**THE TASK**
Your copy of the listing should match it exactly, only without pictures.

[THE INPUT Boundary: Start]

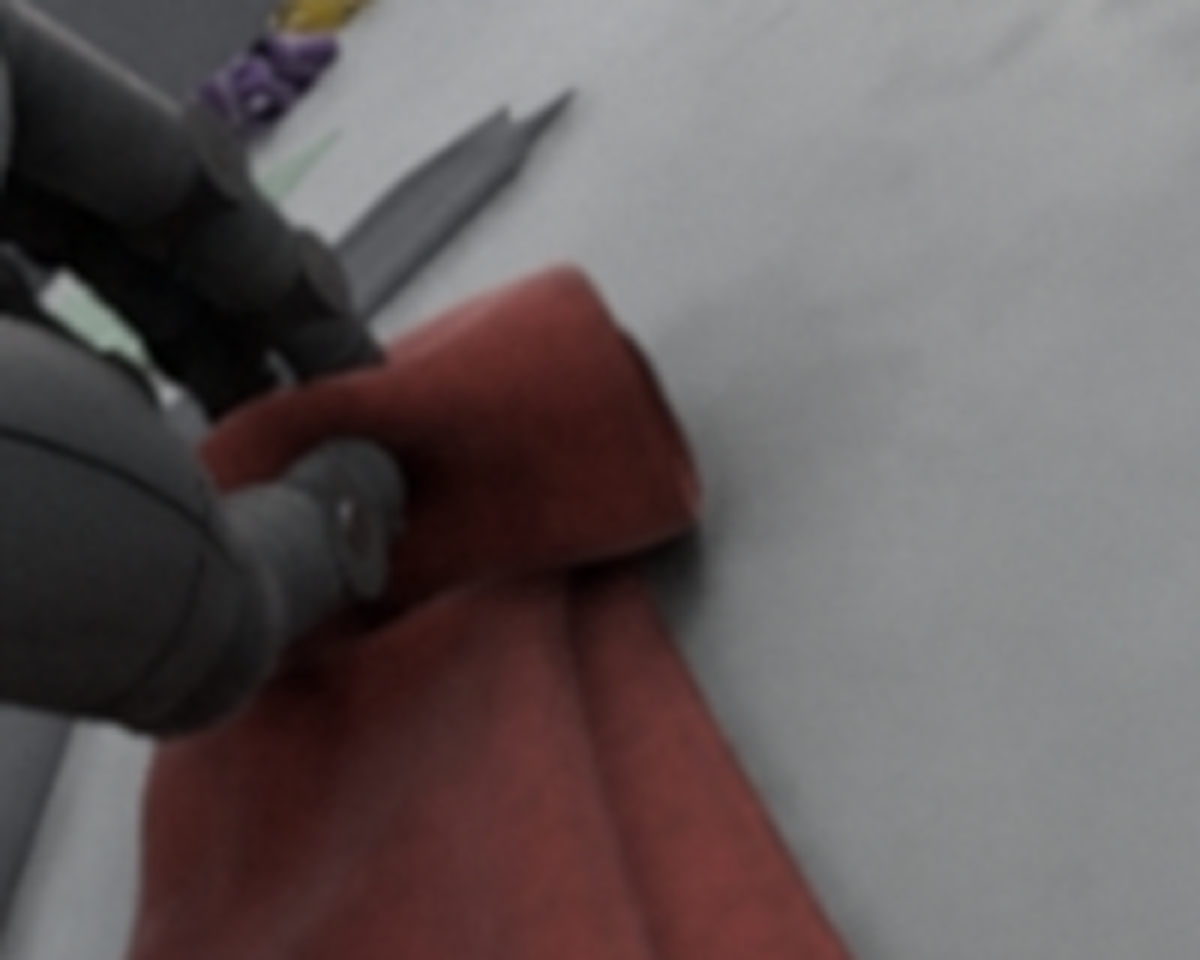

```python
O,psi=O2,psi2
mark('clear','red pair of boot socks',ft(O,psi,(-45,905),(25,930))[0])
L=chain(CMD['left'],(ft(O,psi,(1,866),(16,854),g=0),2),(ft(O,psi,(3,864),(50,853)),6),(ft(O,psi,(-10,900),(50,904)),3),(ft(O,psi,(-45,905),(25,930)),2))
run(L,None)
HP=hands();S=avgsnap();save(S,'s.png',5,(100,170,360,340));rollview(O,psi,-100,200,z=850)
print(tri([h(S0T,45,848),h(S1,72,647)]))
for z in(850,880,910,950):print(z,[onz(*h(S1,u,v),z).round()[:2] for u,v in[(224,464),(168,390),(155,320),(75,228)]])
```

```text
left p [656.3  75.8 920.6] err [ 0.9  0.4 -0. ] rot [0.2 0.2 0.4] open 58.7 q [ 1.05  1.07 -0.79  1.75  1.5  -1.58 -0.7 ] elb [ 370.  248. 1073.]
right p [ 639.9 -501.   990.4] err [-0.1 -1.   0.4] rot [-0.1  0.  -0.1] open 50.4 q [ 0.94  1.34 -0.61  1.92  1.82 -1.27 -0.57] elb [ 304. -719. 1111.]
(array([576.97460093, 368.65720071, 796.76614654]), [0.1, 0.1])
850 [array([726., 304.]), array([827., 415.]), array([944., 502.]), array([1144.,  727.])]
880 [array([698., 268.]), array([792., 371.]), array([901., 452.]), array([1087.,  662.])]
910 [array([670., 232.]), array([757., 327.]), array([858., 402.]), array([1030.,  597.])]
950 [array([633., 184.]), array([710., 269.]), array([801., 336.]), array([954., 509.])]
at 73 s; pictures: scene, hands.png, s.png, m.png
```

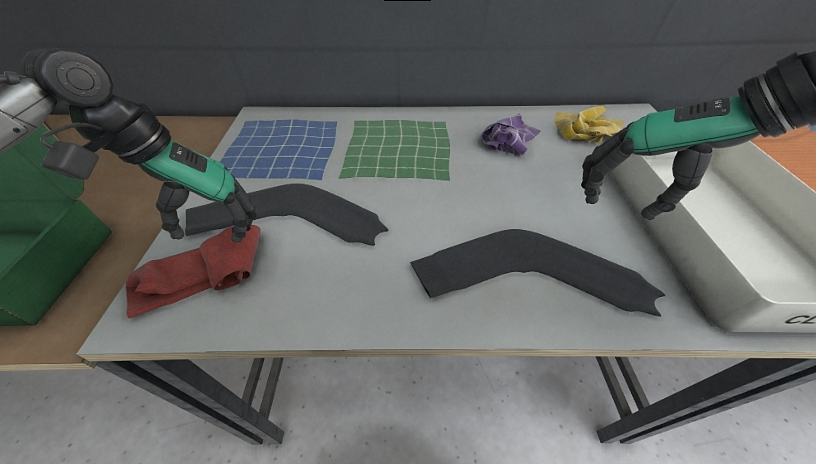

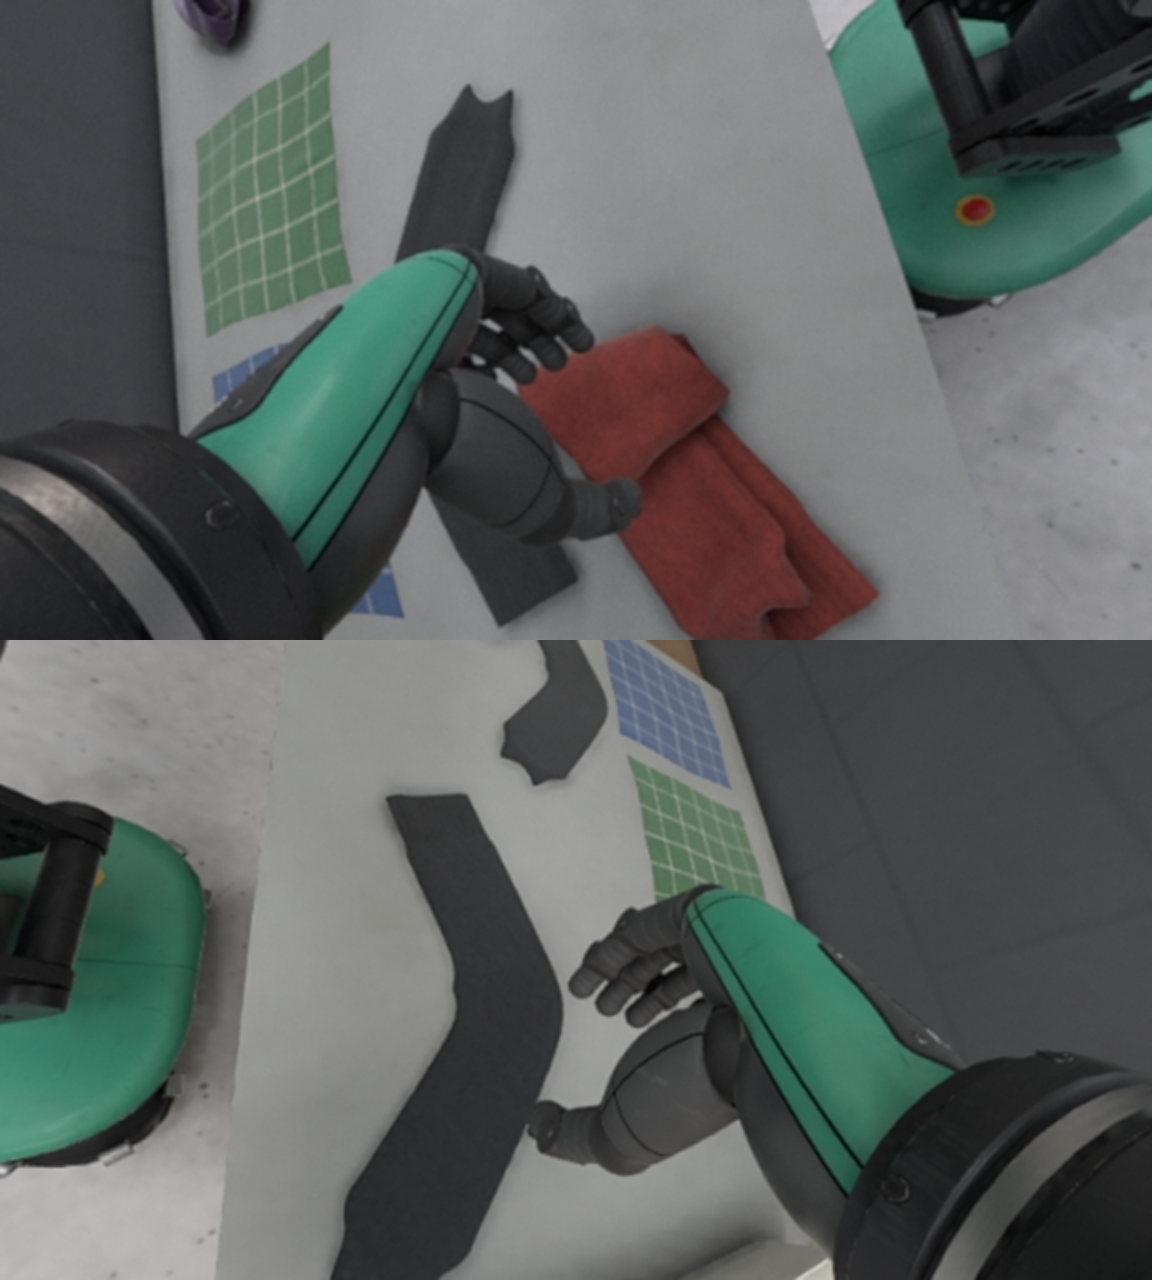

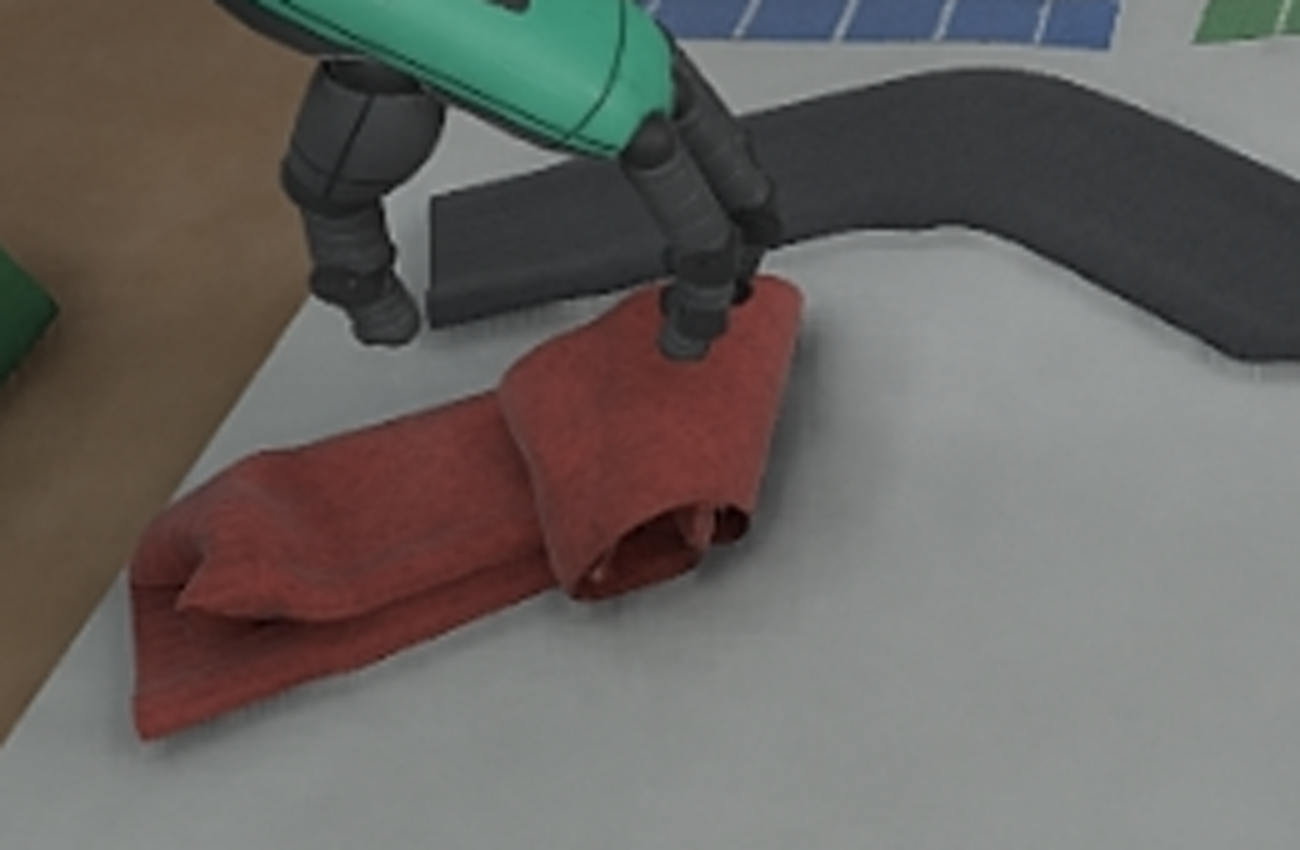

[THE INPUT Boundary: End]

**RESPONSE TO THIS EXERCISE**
```python
O,psi=O2,psi2
mark('clear','red pair of boot socks',ft(O,psi,(-45,905),(25,930))[0])
L=chain(CMD['left'],(ft(O,psi,(1,866),(16,854),g=0),2),(ft(O,psi,(3,864),(50,853)),6),(ft(O,psi,(-10,900),(50,904)),3),(ft(O,psi,(-45,905),(25,930)),2))
run(L,None)
HP=hands();S=avgsnap();save(S,'s.png',5,(100,170,360,340));rollview(O,psi,-100,200,z=850)
print(tri([h(S0T,45,848),h(S1,72,647)]))
for z in(850,880,910,950):print(z,[onz(*h(S1,u,v),z).round()[:2] for u,v in[(224,464),(168,390),(155,320),(75,228)]])
```

```text
left p [656.3  75.8 920.6] err [ 0.9  0.4 -0. ] rot [0.2 0.2 0.4] open 58.7 q [ 1.05  1.07 -0.79  1.75  1.5  -1.58 -0.7 ] elb [ 370.  248. 1073.]
right p [ 639.9 -501.   990.4] err [-0.1 -1.   0.4] rot [-0.1  0.  -0.1] open 50.4 q [ 0.94  1.34 -0.61  1.92  1.82 -1.27 -0.57] elb [ 304. -719. 1111.]
(array([576.97460093, 368.65720071, 796.76614654]), [0.1, 0.1])
850 [array([726., 304.]), array([827., 415.]), array([944., 502.]), array([1144.,  727.])]
880 [array([698., 268.]), array([792., 371.]), array([901., 452.]), array([1087.,  662.])]
910 [array([670., 232.]), array([757., 327.]), array([858., 402.]), array([1030.,  597.])]
950 [array([633., 184.]), array([710., 269.]), array([801., 336.]), array([954., 509.])]
at 73 s; pictures: scene, hands.png, s.png, m.png
```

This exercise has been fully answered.